Des ajustements ont également été réalisés sur les frais professionnels : sans parler de la création d’un forfait destiné à compenser l’utilisation de la connexion internet privée du salarié ou de frais de chauffage éventuels, la nouvelle mouture rappelle que "le principe selon lequel les frais engagés par un salarié dans le cadre de l’exécution de son contrat de travail doivent être supportés par l’employeur a vocation à s’appliquer à l’ensemble des situations de travail". A ce titre, "le choix des modalités de prise en charge éventuelle des frais professionnels peut être, le cas échéant, un sujet de dialogue social au sein de l’entreprise". Le texte fait également mention de l’indemnité forfaitaire de télétravail que les employeurs peuvent décider de verser pour rembourser une partie des frais engagés par leurs salariés. Mais il ne détaille toujours pas les dépenses qui doivent être prises en charge.

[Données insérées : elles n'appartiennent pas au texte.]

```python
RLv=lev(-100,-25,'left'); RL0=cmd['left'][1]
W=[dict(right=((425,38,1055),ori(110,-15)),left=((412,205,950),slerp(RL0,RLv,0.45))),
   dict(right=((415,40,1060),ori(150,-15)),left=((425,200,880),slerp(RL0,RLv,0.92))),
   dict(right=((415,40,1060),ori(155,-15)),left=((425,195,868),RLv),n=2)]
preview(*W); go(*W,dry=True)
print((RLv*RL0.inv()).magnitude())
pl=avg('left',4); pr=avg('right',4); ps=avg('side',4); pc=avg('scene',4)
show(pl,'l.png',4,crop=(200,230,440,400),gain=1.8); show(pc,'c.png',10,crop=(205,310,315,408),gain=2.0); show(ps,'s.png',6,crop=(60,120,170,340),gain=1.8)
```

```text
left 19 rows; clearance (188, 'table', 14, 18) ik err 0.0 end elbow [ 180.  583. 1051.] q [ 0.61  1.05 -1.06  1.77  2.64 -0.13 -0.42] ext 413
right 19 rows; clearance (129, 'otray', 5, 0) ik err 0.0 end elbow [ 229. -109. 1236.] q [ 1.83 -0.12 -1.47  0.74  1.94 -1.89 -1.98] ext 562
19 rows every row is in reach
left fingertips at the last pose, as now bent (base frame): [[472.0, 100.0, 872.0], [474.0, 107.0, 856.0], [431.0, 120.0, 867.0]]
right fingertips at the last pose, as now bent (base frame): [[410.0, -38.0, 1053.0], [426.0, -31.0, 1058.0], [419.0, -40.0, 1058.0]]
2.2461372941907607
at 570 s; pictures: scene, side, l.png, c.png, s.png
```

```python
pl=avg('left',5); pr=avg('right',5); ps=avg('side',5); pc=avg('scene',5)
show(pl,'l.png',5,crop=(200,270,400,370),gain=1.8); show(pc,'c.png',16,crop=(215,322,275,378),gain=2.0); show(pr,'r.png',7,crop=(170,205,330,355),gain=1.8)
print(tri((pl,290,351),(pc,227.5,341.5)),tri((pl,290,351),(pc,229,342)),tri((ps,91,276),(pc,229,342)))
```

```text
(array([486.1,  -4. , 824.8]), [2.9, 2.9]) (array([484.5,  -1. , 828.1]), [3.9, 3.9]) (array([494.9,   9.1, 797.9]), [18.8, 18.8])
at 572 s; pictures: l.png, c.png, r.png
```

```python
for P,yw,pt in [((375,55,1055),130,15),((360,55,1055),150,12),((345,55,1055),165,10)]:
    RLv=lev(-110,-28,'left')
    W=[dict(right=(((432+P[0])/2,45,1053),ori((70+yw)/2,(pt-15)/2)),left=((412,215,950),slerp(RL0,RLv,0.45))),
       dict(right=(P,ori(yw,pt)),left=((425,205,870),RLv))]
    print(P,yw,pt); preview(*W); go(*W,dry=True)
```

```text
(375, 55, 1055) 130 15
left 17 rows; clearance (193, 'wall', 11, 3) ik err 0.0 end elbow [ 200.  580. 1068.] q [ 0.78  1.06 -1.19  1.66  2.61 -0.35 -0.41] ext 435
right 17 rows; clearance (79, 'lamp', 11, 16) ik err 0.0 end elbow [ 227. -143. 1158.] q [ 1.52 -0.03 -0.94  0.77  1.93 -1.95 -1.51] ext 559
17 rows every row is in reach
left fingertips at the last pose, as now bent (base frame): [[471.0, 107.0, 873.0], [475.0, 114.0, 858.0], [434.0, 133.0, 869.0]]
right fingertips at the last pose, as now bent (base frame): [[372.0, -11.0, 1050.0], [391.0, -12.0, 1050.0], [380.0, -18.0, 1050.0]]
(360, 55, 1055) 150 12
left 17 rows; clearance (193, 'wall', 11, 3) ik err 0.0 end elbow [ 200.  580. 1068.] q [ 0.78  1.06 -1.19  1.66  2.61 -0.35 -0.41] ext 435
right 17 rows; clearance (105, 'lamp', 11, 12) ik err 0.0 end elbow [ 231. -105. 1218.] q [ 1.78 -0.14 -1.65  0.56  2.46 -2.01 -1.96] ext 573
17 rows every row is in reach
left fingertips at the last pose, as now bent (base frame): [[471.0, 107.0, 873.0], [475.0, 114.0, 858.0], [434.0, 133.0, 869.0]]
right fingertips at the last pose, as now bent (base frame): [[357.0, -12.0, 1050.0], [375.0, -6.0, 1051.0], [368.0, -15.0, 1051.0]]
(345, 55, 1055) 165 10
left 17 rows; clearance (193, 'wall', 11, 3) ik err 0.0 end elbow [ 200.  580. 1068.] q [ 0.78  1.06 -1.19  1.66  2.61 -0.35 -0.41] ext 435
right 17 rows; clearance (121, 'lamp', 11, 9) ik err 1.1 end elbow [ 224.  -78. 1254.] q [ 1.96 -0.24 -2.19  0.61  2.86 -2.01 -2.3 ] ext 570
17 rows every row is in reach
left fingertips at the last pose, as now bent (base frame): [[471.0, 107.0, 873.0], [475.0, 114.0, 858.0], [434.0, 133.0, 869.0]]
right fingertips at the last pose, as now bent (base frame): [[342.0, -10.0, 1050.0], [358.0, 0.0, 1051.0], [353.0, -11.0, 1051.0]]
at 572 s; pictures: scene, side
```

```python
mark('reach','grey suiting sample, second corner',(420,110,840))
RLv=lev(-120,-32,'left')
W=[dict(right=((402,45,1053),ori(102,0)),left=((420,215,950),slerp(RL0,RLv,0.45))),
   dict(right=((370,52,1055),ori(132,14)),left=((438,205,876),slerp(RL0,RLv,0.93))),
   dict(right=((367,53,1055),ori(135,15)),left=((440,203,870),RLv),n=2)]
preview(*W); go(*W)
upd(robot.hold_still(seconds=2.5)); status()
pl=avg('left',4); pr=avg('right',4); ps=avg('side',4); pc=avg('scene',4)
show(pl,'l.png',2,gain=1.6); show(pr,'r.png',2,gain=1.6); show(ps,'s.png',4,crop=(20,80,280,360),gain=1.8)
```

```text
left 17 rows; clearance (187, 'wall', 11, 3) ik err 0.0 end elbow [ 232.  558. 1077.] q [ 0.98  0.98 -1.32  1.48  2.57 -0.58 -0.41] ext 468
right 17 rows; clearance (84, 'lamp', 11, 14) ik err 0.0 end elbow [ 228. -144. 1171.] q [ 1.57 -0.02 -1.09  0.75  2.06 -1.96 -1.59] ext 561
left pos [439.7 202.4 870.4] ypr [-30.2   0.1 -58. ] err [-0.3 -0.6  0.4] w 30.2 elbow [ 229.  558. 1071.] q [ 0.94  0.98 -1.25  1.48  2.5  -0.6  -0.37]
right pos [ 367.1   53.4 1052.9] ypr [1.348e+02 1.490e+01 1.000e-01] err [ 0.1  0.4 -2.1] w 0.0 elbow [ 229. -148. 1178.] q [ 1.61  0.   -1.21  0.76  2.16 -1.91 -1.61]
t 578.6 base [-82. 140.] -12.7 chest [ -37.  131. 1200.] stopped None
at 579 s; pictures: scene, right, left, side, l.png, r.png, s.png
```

Rien également sur une possible contribution de l’employeur aux frais de restauration des salariés qui bénéficient d’une subvention au restaurant d’entreprise. Il n’oblige pas non plus l’employeur à fournir le matériel et les équipements informatiques nécessaires à la continuation de leur activité à domicile. Dans la nouvelle version, le patronat a seulement ajouté que l’employeur peut "éventuellement" mettre à disposition "une liste d’outils de communication et de travail collaboratif appropriés au travail à distance, qui garantisse la confidentialité des échanges et des données partagées".

Dialogue social et exercice du droit syndical

Le patronat a également bougé sur le dialogue social et l’exercice du droit syndical. Si le projet d’ANI initial tentait d’assouplir certaines règles légales en cas de circonstances exceptionnelles (pandémie, catastrophes naturelles, destructions des locaux d’une entreprise), le Medef est revenu sur ses positions en supprimant l’assouplissement des délais de consultation des instances représentatives du personnel (délais d’information, réunions en visioconférence) ainsi que les règles portant sur les élections professionnelles (délais, vote par correspondance, négociation du protocole d’accord préélectoral).

Le texte précise, en outre, que "le développement du télétravail régulier, occasionnel ou en cas de circonstances exceptionnelles ou de force majeure nécessite d’adapter les conditions de mise en oeuvre du dialogue social dans l’entreprise, ou dans la branche professionnelle, afin que celui‐ci puisse s’exercer dans des conditions efficaces et satisfaisantes pour tous - employeur, salariés et leurs représentants". Mais là encore, les avancées ont été jugées trop légères, notamment sur l’impossibilité pour les IRP d’accéder aux mails professionnels des salariés pour rester en contact avec eux…. Une autre ligne rouge.